The Part that was Excited to Vote This Year
(2019 – 2020)
The Part of Me that was Excited to Vote This Year was violently murdered at the age of one by the Democratic primaries. It was the child of two other lively parts of me: The Part that was Pumped to Vote for Obama in 2008 and The Part that is Desperate for Hope in This Dystopian Hellscape. More than anything, it enjoyed imagining Jan 20, 2021 and seeing a progressive, female presidential candidate get sworn into office. It is survived by A Crushing Sense of Doom About November and the Part that is Going to Vote Anyway Despite Having Zero Enthusiasm About it. In lieu of flowers, please vote.
The Part that Enjoyed Watching Television
(1989 – 2020)
The Part of Me that Enjoyed Watching Television suffered a slow, prolonged demise over the course of three decades. In its youth, it relished nothing more than watching Power Rangers, Arthur, and the 1998 NBA Finals. First diagnosed with a debilitating disease after the attacks of 9/11, it finally succumbed to death after seeing videos of police brutality repeatedly broadcast by cable news. It is survived by seething rage, a strong desire for criminal justice reform, and The Part that Wants to Continue to Stay Informed but Also Wouldn’t Mind Just Napping for the Next Ten Years. Funeral services will be held periodically by me rocking back and forth in a corner.
The Part that Thought I Would One Day Be Able to Dunk a Basketball
(2005 – 2020)
Born after a crazy growth spurt in high school and inspired by the greatness of Michael Jordan in the aforementioned 1998 NBA Finals, this part of me endured a gruesome end at the hands of The Inexorable Arrow of Time. It loved watching Space Jam and taking pictures dunking on children’s size basketball hoops.
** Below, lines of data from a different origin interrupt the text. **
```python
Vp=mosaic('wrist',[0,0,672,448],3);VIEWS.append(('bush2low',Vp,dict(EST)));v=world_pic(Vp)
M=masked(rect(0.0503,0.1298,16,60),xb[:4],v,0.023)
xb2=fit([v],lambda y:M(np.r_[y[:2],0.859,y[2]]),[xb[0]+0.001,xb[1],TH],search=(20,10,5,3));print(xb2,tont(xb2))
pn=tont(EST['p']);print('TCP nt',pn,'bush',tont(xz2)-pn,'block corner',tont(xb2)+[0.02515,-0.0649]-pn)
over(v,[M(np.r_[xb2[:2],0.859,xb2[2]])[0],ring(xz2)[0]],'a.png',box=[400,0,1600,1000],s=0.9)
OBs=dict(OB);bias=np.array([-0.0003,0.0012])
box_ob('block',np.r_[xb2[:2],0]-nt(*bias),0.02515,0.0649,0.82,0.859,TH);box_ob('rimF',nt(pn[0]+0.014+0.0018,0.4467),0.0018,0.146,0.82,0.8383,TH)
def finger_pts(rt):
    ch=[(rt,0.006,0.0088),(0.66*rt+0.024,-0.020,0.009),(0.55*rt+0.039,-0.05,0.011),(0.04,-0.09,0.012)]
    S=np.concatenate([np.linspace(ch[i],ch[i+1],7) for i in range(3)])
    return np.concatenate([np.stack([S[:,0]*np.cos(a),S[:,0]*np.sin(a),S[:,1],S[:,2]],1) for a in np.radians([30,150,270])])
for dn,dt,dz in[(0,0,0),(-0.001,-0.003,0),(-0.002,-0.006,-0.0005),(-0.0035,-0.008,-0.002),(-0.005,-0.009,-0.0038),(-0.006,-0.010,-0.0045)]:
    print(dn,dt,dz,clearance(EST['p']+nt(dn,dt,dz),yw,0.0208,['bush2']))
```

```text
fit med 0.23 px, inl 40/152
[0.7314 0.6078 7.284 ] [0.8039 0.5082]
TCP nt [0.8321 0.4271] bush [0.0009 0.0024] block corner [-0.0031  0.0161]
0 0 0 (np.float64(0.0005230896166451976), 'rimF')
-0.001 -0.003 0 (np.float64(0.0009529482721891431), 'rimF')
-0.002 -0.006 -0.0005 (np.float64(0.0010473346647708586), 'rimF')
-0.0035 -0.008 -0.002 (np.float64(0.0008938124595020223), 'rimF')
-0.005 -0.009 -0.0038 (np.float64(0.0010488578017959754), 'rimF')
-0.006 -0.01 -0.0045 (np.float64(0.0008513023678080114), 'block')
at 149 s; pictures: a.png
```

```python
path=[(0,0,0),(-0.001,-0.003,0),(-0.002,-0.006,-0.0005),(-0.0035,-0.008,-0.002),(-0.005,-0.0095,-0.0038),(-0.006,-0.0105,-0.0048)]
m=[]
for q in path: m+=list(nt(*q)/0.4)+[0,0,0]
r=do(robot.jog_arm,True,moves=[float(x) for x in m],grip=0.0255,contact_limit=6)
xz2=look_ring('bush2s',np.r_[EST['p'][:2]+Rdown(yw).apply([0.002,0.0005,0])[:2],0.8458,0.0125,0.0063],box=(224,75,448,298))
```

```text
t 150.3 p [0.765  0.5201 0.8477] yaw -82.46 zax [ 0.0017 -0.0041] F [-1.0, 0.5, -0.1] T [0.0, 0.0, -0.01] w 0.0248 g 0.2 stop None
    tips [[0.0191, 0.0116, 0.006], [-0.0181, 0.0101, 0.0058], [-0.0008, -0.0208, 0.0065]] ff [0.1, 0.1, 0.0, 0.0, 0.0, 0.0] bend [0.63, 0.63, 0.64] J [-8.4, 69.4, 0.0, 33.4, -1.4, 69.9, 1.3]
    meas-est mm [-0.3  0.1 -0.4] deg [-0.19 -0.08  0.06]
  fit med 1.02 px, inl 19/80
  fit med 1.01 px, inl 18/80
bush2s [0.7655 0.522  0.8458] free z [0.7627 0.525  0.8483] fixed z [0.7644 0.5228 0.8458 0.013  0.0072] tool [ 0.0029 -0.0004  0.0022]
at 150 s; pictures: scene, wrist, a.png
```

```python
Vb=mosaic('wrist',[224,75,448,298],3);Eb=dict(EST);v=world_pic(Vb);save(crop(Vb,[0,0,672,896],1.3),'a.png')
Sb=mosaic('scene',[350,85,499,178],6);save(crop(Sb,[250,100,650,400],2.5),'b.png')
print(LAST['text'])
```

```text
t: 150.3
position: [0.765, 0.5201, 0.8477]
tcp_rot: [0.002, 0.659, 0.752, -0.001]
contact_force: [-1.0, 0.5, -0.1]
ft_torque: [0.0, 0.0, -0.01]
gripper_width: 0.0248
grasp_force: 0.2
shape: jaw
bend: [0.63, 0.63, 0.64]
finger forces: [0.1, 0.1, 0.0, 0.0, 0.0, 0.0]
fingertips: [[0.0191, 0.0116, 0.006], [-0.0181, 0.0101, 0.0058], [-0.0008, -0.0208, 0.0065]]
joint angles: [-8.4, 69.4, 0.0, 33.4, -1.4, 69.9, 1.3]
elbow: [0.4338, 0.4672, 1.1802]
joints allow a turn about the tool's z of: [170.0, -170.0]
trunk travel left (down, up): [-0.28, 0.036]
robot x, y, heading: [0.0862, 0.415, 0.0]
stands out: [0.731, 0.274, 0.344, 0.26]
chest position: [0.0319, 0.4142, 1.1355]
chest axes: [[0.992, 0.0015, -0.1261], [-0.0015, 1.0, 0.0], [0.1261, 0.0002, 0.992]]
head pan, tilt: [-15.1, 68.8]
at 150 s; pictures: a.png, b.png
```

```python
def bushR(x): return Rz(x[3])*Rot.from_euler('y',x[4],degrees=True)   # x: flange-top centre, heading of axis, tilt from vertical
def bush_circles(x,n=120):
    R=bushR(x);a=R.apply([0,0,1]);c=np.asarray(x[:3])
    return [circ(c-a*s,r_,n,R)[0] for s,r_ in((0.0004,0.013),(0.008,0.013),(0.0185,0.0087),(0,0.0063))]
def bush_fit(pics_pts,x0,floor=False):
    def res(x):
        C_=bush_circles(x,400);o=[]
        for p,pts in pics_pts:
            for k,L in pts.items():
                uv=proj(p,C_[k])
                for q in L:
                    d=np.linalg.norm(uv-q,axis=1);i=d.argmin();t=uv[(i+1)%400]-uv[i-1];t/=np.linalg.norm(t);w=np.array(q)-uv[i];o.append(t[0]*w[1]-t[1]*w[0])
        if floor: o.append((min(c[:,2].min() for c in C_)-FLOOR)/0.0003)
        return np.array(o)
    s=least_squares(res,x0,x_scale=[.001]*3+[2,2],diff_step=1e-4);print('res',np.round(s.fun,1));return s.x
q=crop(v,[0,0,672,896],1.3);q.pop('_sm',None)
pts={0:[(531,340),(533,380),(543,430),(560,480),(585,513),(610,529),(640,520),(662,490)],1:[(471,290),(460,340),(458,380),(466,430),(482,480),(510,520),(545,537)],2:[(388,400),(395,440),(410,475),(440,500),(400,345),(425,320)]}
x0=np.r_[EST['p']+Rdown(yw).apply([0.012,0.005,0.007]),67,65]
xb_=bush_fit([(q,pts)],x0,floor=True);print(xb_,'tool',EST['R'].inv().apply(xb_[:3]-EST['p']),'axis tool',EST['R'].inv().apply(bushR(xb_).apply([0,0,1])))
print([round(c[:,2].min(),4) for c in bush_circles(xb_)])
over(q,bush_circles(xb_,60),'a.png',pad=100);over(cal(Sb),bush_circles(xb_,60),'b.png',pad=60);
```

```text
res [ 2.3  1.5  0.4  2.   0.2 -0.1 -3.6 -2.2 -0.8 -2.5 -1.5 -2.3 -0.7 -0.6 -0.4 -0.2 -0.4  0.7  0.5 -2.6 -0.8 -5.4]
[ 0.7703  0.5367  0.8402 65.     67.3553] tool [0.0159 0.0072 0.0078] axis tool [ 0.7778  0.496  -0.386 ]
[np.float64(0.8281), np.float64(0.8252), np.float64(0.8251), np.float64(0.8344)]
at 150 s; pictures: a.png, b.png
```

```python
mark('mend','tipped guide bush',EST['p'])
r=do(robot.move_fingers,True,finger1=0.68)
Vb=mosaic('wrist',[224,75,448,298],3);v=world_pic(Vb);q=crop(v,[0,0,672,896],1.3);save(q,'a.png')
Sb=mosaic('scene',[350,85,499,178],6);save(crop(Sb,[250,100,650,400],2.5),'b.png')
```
Remaining family members include The Constant Clicking of Every Single Joint in My Body, The Part of Me that Gained Ten Pounds, and The Realization that Most of My Childhood Dreams Will Remain Unfulfilled. In remembrance of the good times, we only ask that Hollywood please refrain from remaking Space Jam with LeBron James, as it will never hold up to the original.
The Part that Wanted to Go Outside
(1993 – 2020)
The Part of Me that Wanted to Go Outside disappeared without a trace during the COVID-19 quarantine. In its most vibrant years, it begged my parents to go to the park and would look for any excuse to ride its bike. Survived by its child, The Part that Finally Figured Out How Instacart Works, and its life partner, The Part that Gained Another Ten Pounds, it will be remembered most for the time that it led to a dangerous sunburn that could only be soothed with sour cream and painkillers. It will be interred at Lambs Farm in Green Oaks, IL, a petting zoo where I was once chased by goats until I gave them my sandwich.
The Part that Could Eat Lasagna Without Bursting Into Tears
(2008 – 2020)
Born in 2008 after I discovered the On-Cor Party Size Meat Lasagna in college, this part of me lived a vibrant, helpful life that sustained me through graduate school. It passed away gracefully after the realization that everything in the world is horrible right now and that even the cheesy, gooey comfort of oven-baked pasta cannot bring me happiness. It is survived by a tendency to burst into tears for no particular reason and The Part that is on Medication Now. Memorial services will be sponsored by Stouffer’s, which, while being the superior microwave lasagna, will never fill the void in my soul.
The Part that Was Against Time Travel Because of Potential Butterfly Effects
(2001 – 2020)
Though it lived a good life ever since I first read the book Time Travel in Einstein’s Universe, this part recently contracted an incurable disease and had to be euthanized. Its only survivor is The Part of Me that Really Wants to Go Back in Time and Somehow Avoid My Slow Deterioration and All the Terrible Stuff that’s Happened in 2020. Please send any flux capacitors or other physics-bending ideas to P.O. Box 8675309, Hill Valley, CA 91905.